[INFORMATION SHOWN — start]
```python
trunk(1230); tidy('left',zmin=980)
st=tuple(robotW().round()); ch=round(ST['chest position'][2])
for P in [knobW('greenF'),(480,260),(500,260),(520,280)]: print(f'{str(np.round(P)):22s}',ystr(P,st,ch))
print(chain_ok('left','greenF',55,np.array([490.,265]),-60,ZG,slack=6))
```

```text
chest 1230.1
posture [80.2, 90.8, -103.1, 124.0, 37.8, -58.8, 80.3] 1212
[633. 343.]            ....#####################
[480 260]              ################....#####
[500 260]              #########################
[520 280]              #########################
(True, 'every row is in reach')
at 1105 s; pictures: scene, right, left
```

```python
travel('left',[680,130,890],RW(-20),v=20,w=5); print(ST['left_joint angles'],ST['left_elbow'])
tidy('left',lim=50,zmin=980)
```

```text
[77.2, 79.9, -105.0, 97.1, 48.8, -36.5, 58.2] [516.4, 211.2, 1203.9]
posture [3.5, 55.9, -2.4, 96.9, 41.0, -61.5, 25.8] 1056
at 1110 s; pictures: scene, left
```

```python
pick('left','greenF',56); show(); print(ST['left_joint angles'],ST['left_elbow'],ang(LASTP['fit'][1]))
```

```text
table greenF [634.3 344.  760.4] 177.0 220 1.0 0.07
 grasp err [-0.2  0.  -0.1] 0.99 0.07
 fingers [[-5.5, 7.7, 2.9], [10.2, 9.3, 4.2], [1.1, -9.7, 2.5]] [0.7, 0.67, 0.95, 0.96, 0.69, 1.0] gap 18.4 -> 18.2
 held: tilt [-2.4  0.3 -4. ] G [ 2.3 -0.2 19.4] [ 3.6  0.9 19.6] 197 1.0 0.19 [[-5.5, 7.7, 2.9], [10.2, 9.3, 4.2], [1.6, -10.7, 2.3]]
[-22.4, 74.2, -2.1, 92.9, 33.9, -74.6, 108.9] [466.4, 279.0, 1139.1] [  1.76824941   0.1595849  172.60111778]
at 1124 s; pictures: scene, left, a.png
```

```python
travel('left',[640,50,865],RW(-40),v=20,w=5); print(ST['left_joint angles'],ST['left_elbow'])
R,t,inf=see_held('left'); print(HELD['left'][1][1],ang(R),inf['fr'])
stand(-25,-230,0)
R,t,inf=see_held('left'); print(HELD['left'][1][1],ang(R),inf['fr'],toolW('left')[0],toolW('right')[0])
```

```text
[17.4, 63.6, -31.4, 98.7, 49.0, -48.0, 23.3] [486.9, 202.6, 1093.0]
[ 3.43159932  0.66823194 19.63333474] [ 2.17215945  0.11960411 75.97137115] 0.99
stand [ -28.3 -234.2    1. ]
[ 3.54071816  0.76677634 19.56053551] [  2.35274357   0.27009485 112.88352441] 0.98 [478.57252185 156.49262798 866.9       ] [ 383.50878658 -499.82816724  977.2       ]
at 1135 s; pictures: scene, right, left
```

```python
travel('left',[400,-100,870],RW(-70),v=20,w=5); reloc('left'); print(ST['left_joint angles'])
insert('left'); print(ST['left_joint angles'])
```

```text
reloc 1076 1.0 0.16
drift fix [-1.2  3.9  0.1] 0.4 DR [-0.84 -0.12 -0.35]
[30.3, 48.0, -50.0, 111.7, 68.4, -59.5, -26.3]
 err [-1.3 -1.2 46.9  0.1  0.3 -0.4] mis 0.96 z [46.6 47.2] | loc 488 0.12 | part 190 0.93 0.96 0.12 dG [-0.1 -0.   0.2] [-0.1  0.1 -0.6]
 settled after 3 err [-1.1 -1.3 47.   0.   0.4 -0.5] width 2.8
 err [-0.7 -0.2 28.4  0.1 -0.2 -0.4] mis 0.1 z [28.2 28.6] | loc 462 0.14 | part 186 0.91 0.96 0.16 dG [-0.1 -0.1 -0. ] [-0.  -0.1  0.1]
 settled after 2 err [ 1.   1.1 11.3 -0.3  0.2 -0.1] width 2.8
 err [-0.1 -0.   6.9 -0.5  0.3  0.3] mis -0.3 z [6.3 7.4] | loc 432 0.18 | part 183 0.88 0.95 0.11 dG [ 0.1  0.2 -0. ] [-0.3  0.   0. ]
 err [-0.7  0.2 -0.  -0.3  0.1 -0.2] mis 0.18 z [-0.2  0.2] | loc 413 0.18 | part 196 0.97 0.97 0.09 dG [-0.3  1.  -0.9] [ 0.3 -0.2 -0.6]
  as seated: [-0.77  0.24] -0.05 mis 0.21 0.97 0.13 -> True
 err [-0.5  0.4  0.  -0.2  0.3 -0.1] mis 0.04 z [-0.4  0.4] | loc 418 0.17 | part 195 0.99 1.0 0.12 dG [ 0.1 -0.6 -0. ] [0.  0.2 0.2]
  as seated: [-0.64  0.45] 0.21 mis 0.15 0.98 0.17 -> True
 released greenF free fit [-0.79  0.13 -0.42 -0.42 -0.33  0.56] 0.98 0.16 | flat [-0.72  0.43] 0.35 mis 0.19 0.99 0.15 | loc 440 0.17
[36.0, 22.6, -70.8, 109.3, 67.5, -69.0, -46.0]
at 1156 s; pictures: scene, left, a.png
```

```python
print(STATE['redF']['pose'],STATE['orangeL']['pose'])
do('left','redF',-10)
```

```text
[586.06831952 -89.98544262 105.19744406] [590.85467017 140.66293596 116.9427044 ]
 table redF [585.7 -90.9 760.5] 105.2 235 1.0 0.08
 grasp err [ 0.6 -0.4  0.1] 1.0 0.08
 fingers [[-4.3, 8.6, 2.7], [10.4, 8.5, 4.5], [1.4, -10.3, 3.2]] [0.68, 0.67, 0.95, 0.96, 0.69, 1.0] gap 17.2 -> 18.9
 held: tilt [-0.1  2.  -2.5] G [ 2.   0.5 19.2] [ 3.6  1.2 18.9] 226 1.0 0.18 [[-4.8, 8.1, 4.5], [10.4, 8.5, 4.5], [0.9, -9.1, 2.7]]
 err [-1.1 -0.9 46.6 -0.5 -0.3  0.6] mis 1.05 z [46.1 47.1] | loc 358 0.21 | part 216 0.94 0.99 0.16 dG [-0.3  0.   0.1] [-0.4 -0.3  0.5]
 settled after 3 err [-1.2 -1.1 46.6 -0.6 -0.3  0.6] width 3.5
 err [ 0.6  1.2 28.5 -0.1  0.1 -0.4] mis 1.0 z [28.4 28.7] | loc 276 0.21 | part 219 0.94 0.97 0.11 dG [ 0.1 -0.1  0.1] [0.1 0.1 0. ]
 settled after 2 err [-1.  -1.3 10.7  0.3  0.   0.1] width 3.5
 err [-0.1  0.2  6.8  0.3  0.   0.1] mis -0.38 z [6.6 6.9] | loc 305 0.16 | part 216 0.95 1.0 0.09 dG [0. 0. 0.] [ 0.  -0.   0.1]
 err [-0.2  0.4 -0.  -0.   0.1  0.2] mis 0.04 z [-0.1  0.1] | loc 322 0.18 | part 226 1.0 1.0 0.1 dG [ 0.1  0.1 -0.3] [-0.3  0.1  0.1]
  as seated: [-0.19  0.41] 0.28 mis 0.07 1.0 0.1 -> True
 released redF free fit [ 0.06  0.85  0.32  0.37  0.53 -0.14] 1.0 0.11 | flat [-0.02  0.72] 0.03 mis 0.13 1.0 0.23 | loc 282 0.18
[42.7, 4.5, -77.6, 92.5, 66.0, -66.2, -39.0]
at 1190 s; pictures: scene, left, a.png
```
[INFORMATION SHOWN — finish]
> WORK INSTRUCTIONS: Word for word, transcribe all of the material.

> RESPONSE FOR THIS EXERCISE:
```python
trunk(1230); tidy('left',zmin=980)
st=tuple(robotW().round()); ch=round(ST['chest position'][2])
for P in [knobW('greenF'),(480,260),(500,260),(520,280)]: print(f'{str(np.round(P)):22s}',ystr(P,st,ch))
print(chain_ok('left','greenF',55,np.array([490.,265]),-60,ZG,slack=6))
```

```text
chest 1230.1
posture [80.2, 90.8, -103.1, 124.0, 37.8, -58.8, 80.3] 1212
[633. 343.]            ....#####################
[480 260]              ################....#####
[500 260]              #########################
[520 280]              #########################
(True, 'every row is in reach')
at 1105 s; pictures: scene, right, left
```

```python
travel('left',[680,130,890],RW(-20),v=20,w=5); print(ST['left_joint angles'],ST['left_elbow'])
tidy('left',lim=50,zmin=980)
```

```text
[77.2, 79.9, -105.0, 97.1, 48.8, -36.5, 58.2] [516.4, 211.2, 1203.9]
posture [3.5, 55.9, -2.4, 96.9, 41.0, -61.5, 25.8] 1056
at 1110 s; pictures: scene, left
```

```python
pick('left','greenF',56); show(); print(ST['left_joint angles'],ST['left_elbow'],ang(LASTP['fit'][1]))
```

```text
table greenF [634.3 344.  760.4] 177.0 220 1.0 0.07
 grasp err [-0.2  0.  -0.1] 0.99 0.07
 fingers [[-5.5, 7.7, 2.9], [10.2, 9.3, 4.2], [1.1, -9.7, 2.5]] [0.7, 0.67, 0.95, 0.96, 0.69, 1.0] gap 18.4 -> 18.2
 held: tilt [-2.4  0.3 -4. ] G [ 2.3 -0.2 19.4] [ 3.6  0.9 19.6] 197 1.0 0.19 [[-5.5, 7.7, 2.9], [10.2, 9.3, 4.2], [1.6, -10.7, 2.3]]
[-22.4, 74.2, -2.1, 92.9, 33.9, -74.6, 108.9] [466.4, 279.0, 1139.1] [  1.76824941   0.1595849  172.60111778]
at 1124 s; pictures: scene, left, a.png
```

```python
travel('left',[640,50,865],RW(-40),v=20,w=5); print(ST['left_joint angles'],ST['left_elbow'])
R,t,inf=see_held('left'); print(HELD['left'][1][1],ang(R),inf['fr'])
stand(-25,-230,0)
R,t,inf=see_held('left'); print(HELD['left'][1][1],ang(R),inf['fr'],toolW('left')[0],toolW('right')[0])
```

```text
[17.4, 63.6, -31.4, 98.7, 49.0, -48.0, 23.3] [486.9, 202.6, 1093.0]
[ 3.43159932  0.66823194 19.63333474] [ 2.17215945  0.11960411 75.97137115] 0.99
stand [ -28.3 -234.2    1. ]
[ 3.54071816  0.76677634 19.56053551] [  2.35274357   0.27009485 112.88352441] 0.98 [478.57252185 156.49262798 866.9       ] [ 383.50878658 -499.82816724  977.2       ]
at 1135 s; pictures: scene, right, left
```

```python
travel('left',[400,-100,870],RW(-70),v=20,w=5); reloc('left'); print(ST['left_joint angles'])
insert('left'); print(ST['left_joint angles'])
```

```text
reloc 1076 1.0 0.16
drift fix [-1.2  3.9  0.1] 0.4 DR [-0.84 -0.12 -0.35]
[30.3, 48.0, -50.0, 111.7, 68.4, -59.5, -26.3]
 err [-1.3 -1.2 46.9  0.1  0.3 -0.4] mis 0.96 z [46.6 47.2] | loc 488 0.12 | part 190 0.93 0.96 0.12 dG [-0.1 -0.   0.2] [-0.1  0.1 -0.6]
 settled after 3 err [-1.1 -1.3 47.   0.   0.4 -0.5] width 2.8
 err [-0.7 -0.2 28.4  0.1 -0.2 -0.4] mis 0.1 z [28.2 28.6] | loc 462 0.14 | part 186 0.91 0.96 0.16 dG [-0.1 -0.1 -0. ] [-0.  -0.1  0.1]
 settled after 2 err [ 1.   1.1 11.3 -0.3  0.2 -0.1] width 2.8
 err [-0.1 -0.   6.9 -0.5  0.3  0.3] mis -0.3 z [6.3 7.4] | loc 432 0.18 | part 183 0.88 0.95 0.11 dG [ 0.1  0.2 -0. ] [-0.3  0.   0. ]
 err [-0.7  0.2 -0.  -0.3  0.1 -0.2] mis 0.18 z [-0.2  0.2] | loc 413 0.18 | part 196 0.97 0.97 0.09 dG [-0.3  1.  -0.9] [ 0.3 -0.2 -0.6]
  as seated: [-0.77  0.24] -0.05 mis 0.21 0.97 0.13 -> True
 err [-0.5  0.4  0.  -0.2  0.3 -0.1] mis 0.04 z [-0.4  0.4] | loc 418 0.17 | part 195 0.99 1.0 0.12 dG [ 0.1 -0.6 -0. ] [0.  0.2 0.2]
  as seated: [-0.64  0.45] 0.21 mis 0.15 0.98 0.17 -> True
 released greenF free fit [-0.79  0.13 -0.42 -0.42 -0.33  0.56] 0.98 0.16 | flat [-0.72  0.43] 0.35 mis 0.19 0.99 0.15 | loc 440 0.17
[36.0, 22.6, -70.8, 109.3, 67.5, -69.0, -46.0]
at 1156 s; pictures: scene, left, a.png
```

```python
print(STATE['redF']['pose'],STATE['orangeL']['pose'])
do('left','redF',-10)
```

```text
[586.06831952 -89.98544262 105.19744406] [590.85467017 140.66293596 116.9427044 ]
 table redF [585.7 -90.9 760.5] 105.2 235 1.0 0.08
 grasp err [ 0.6 -0.4  0.1] 1.0 0.08
 fingers [[-4.3, 8.6, 2.7], [10.4, 8.5, 4.5], [1.4, -10.3, 3.2]] [0.68, 0.67, 0.95, 0.96, 0.69, 1.0] gap 17.2 -> 18.9
 held: tilt [-0.1  2.  -2.5] G [ 2.   0.5 19.2] [ 3.6  1.2 18.9] 226 1.0 0.18 [[-4.8, 8.1, 4.5], [10.4, 8.5, 4.5], [0.9, -9.1, 2.7]]
 err [-1.1 -0.9 46.6 -0.5 -0.3  0.6] mis 1.05 z [46.1 47.1] | loc 358 0.21 | part 216 0.94 0.99 0.16 dG [-0.3  0.   0.1] [-0.4 -0.3  0.5]
 settled after 3 err [-1.2 -1.1 46.6 -0.6 -0.3  0.6] width 3.5
 err [ 0.6  1.2 28.5 -0.1  0.1 -0.4] mis 1.0 z [28.4 28.7] | loc 276 0.21 | part 219 0.94 0.97 0.11 dG [ 0.1 -0.1  0.1] [0.1 0.1 0. ]
 settled after 2 err [-1.  -1.3 10.7  0.3  0.   0.1] width 3.5
 err [-0.1  0.2  6.8  0.3  0.   0.1] mis -0.38 z [6.6 6.9] | loc 305 0.16 | part 216 0.95 1.0 0.09 dG [0. 0. 0.] [ 0.  -0.   0.1]
 err [-0.2  0.4 -0.  -0.   0.1  0.2] mis 0.04 z [-0.1  0.1] | loc 322 0.18 | part 226 1.0 1.0 0.1 dG [ 0.1  0.1 -0.3] [-0.3  0.1  0.1]
  as seated: [-0.19  0.41] 0.28 mis 0.07 1.0 0.1 -> True
 released redF free fit [ 0.06  0.85  0.32  0.37  0.53 -0.14] 1.0 0.11 | flat [-0.02  0.72] 0.03 mis 0.13 1.0 0.23 | loc 282 0.18
[42.7, 4.5, -77.6, 92.5, 66.0, -66.2, -39.0]
at 1190 s; pictures: scene, left, a.png
```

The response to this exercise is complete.